Alas, intuition (or hysteria, if you wish to call it) gone awry defeats rationality.

Wednesday, June 11, 2008

Reading

Should doctors or medical students read more literature? No, I am not referring to medical literature published in the New England Journal of Medicine here, but literacy reading in the area of humanities.

This question comes to my mind partly because I am currently reading Ian McEwan’s novel about a neurosurgeon who knows literally nothing outside the lens of his dissecting microscope within the operating theatre. His tale helps shed light on the mess of a doctor's life immersed in a universe of Latin and Greek names (running through the big list of items, alas, like hippocampus, abducens nerve, amygdala, globus pallidus, blah, blah, blah) and many many corporeal facts.

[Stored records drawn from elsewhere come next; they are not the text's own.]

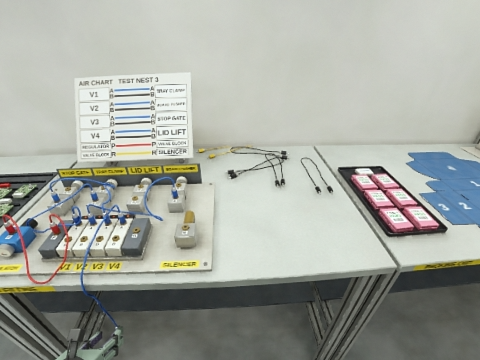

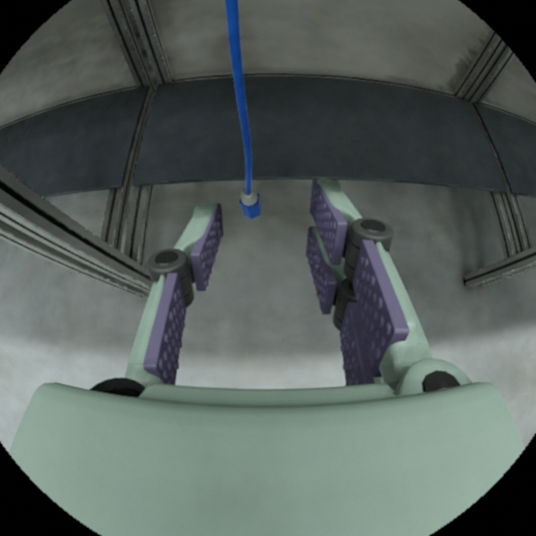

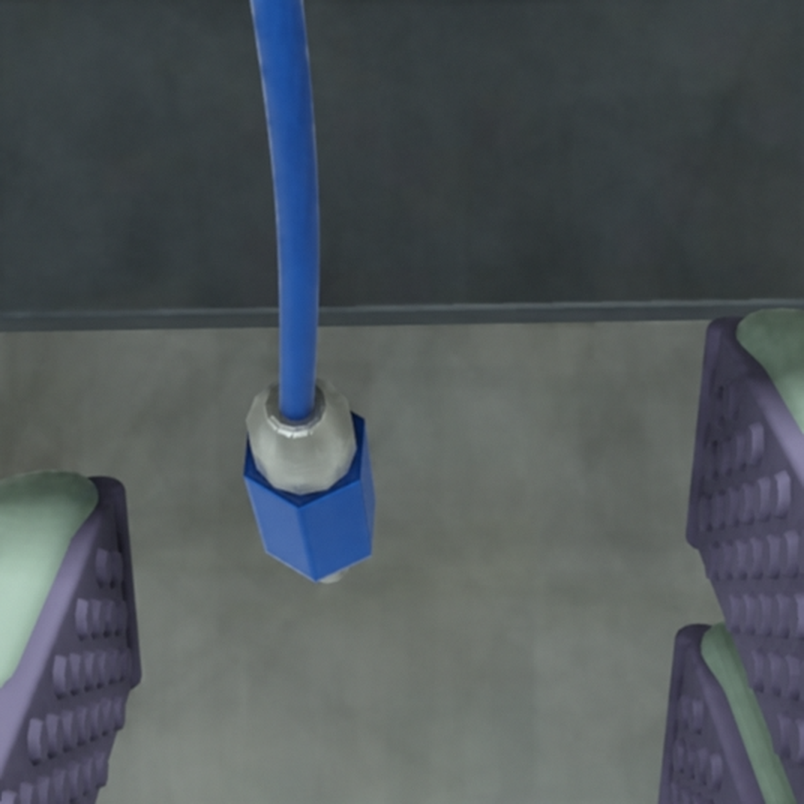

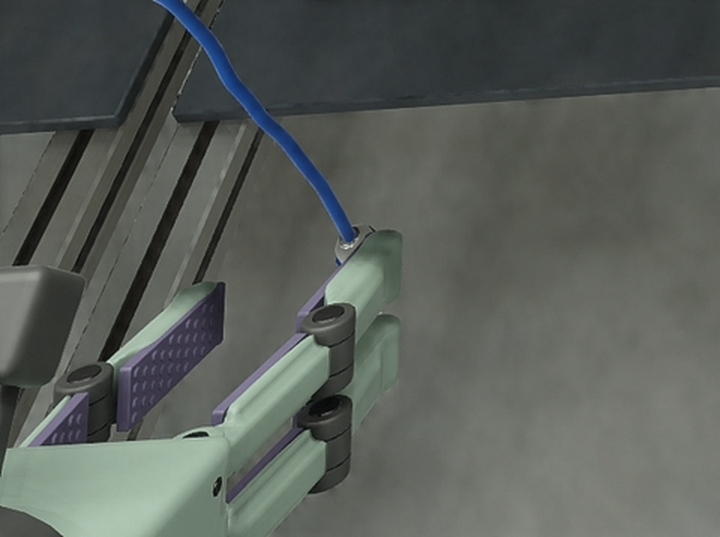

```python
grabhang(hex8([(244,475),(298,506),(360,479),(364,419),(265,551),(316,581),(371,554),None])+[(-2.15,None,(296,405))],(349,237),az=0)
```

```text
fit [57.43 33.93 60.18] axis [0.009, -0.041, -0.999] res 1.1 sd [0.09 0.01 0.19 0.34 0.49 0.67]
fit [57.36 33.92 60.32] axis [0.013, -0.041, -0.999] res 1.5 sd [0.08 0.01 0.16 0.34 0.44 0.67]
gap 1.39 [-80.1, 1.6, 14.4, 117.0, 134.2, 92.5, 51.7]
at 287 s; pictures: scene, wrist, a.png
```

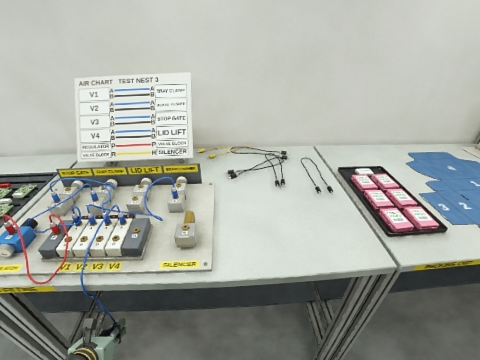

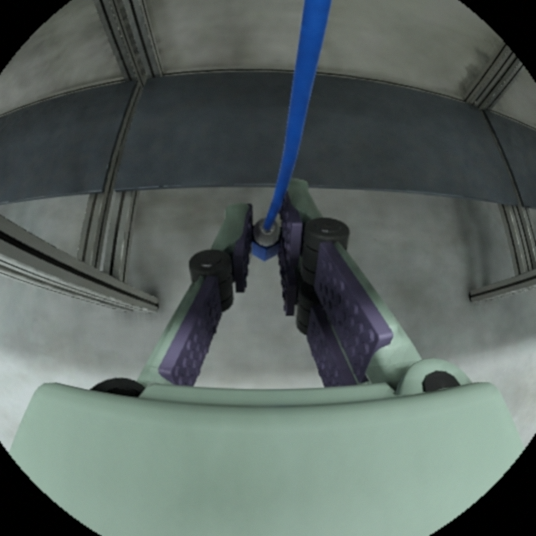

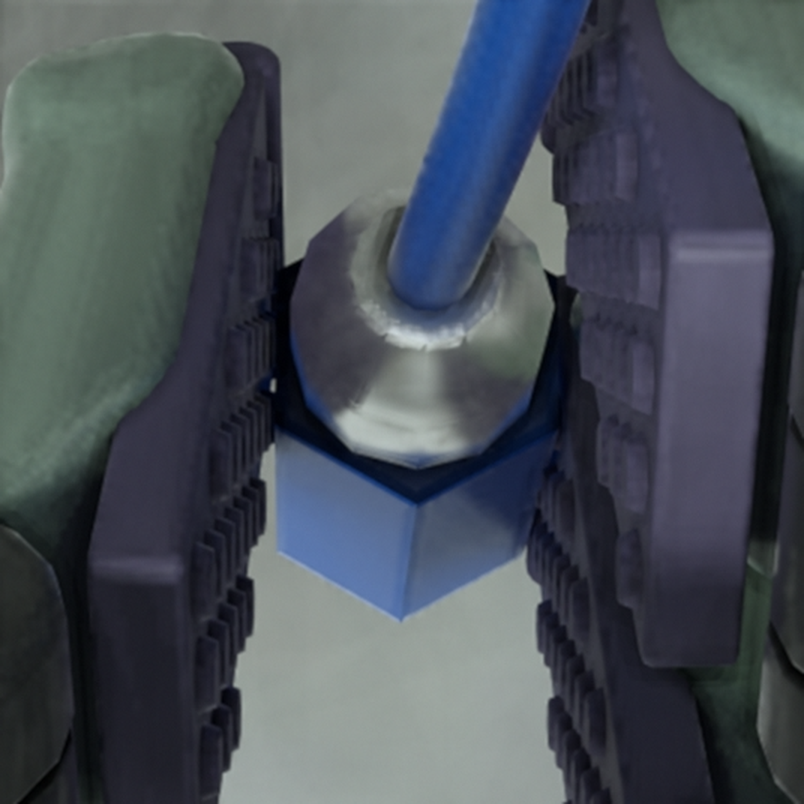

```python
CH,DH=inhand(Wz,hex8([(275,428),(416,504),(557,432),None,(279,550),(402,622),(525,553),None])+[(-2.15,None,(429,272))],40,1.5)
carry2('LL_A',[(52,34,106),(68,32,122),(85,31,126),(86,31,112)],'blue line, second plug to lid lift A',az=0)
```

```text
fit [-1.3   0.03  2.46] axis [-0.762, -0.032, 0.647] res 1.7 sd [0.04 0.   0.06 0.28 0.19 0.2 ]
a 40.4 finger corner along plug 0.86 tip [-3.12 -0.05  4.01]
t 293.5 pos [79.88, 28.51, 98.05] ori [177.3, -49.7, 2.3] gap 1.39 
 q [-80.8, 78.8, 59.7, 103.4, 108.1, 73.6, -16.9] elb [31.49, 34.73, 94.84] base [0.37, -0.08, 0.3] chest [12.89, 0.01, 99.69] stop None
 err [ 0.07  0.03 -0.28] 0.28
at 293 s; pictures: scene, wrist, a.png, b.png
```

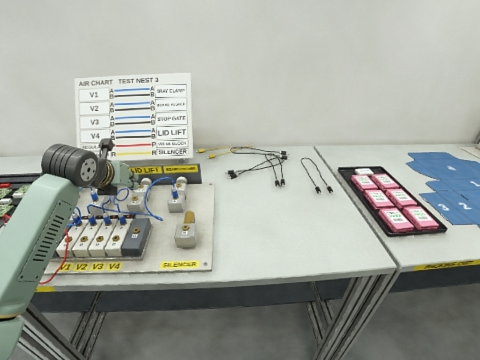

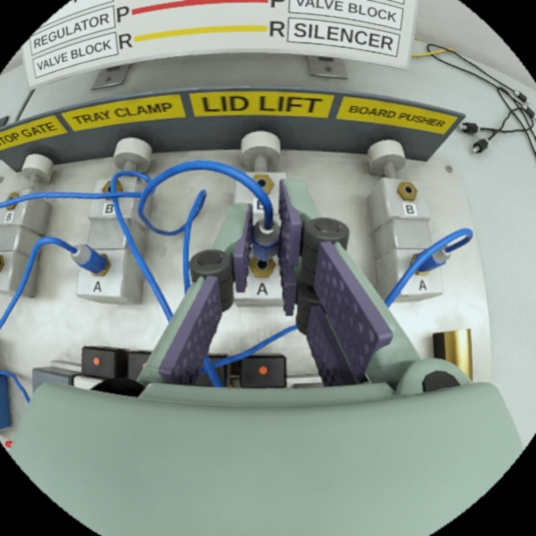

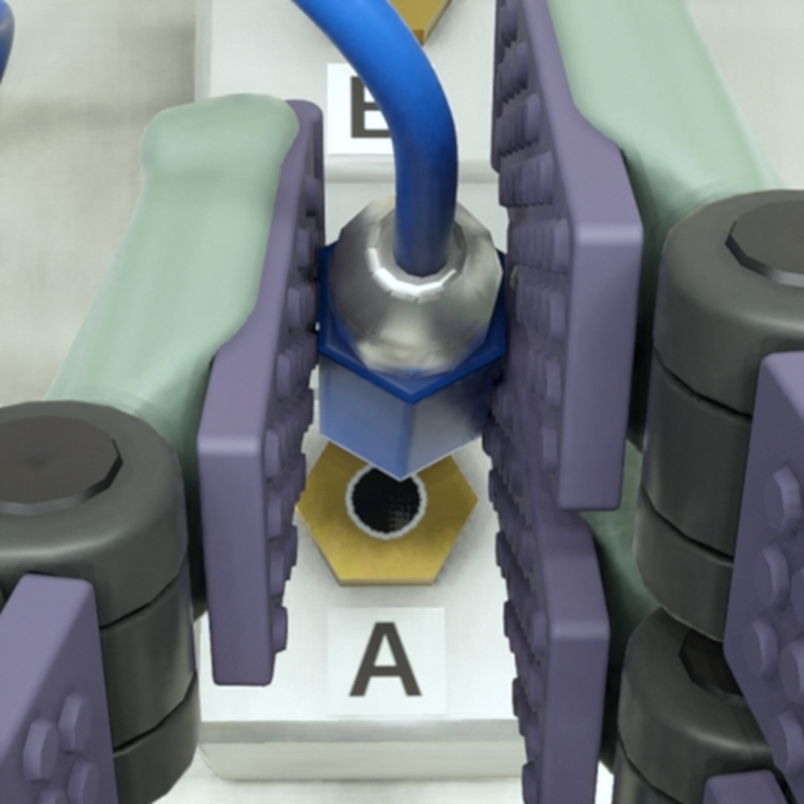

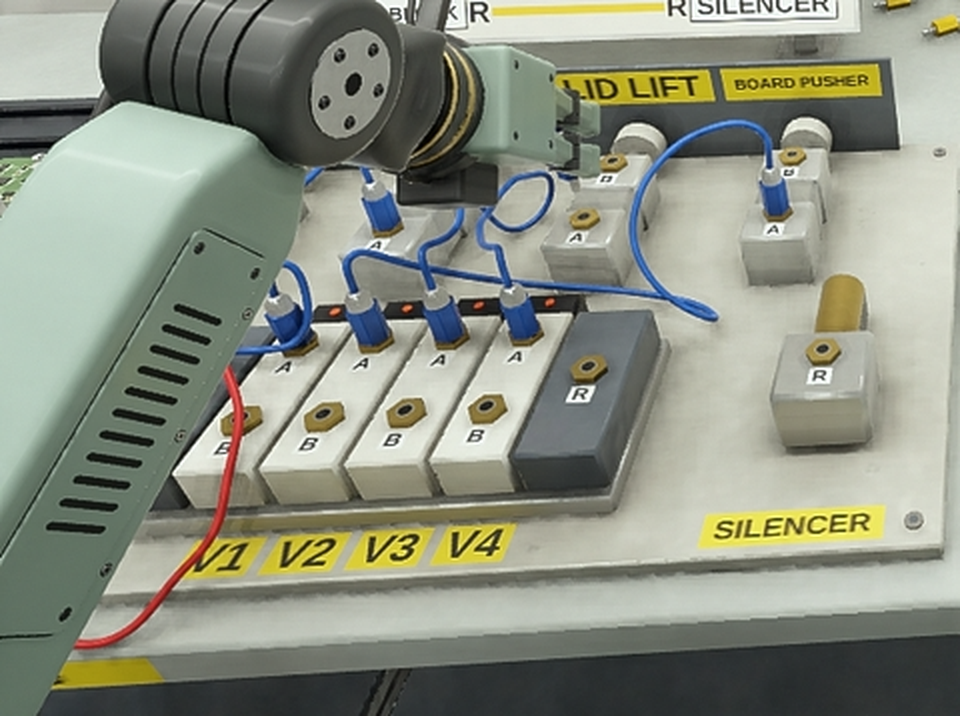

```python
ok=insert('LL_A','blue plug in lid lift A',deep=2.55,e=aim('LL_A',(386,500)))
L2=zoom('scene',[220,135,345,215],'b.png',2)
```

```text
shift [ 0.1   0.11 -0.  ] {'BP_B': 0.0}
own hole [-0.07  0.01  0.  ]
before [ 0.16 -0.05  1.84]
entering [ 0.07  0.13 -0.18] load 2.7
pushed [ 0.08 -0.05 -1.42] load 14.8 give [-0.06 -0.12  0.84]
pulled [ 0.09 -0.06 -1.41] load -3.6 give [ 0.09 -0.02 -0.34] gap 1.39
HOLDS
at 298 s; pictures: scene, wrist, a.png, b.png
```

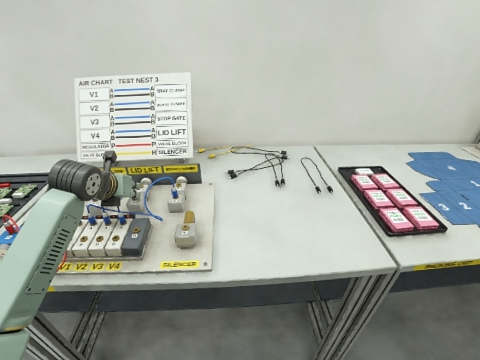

Not long ago, I heard about a medical doctor taking a three-month sabbatical to sit on an island in the Mediterranean and do very little more than reading novels. Does art really make people better doctors? Or is it too big a claim? Good question. Indeed, there is nowadays growing enthusiasm in accepting the value of arts and humanities in medicine. The public might soon want an educated doctor – someone who masters the requisite clinical skills and superb knowledge in anatomy, but also the talent to read a patient as a real human being with thoughts and emotions. Go and quiz the medical students the antidotes for opioid or benzodiazepine overdose, and most of them might be able to give you the answers. As for the pain pathway, some nose-to-the-grindstone students might even lecture you on the mu receptor. So, why bother the extra reading? If there is something doctors can learn from novels in particular, then perhaps it is the compassionate judgment. At the very least, a doctor needs to care (or bother, whatever you call it) in order to sense that a human is in pain. This, I must agree, can be learnt a whole lot more from a novel than from the Harrison’s Principles of Internal Medicine.

Thursday, June 5, 2008

Urine

I was struck by how often the book Saturday by Ian McEwan led to revelations. Pearls are found throughout the story of a day in the life of Henry Perowne, a neurosurgeon and his minute-to-minute thoughts in reaction to those events.

One startling story is about the neurosurgeon's thought whilst flushing the loo, when he remembered a magazine lying around in the operating suite coffee room. At least one molecule of his own urine will at some time fall on him one day as rain, according to an article in that magazine. The numbers say so, by statistical probabilities, I presume. This reminded Henry Perowne the famous nostalgic lyrics "We'll meet again, don't know where, don't know when."

So, my hat's off, not to greet my own molecule of raindrops, but to the life lesson taught by this story. The lesson for the rest of us is pretty obvious. Think again, if it is really the case that someday somewhere we will meet again the one we appreciate as well as the ones whom we don't like, we might be able to treat everyone of them in an equal manner, and with love.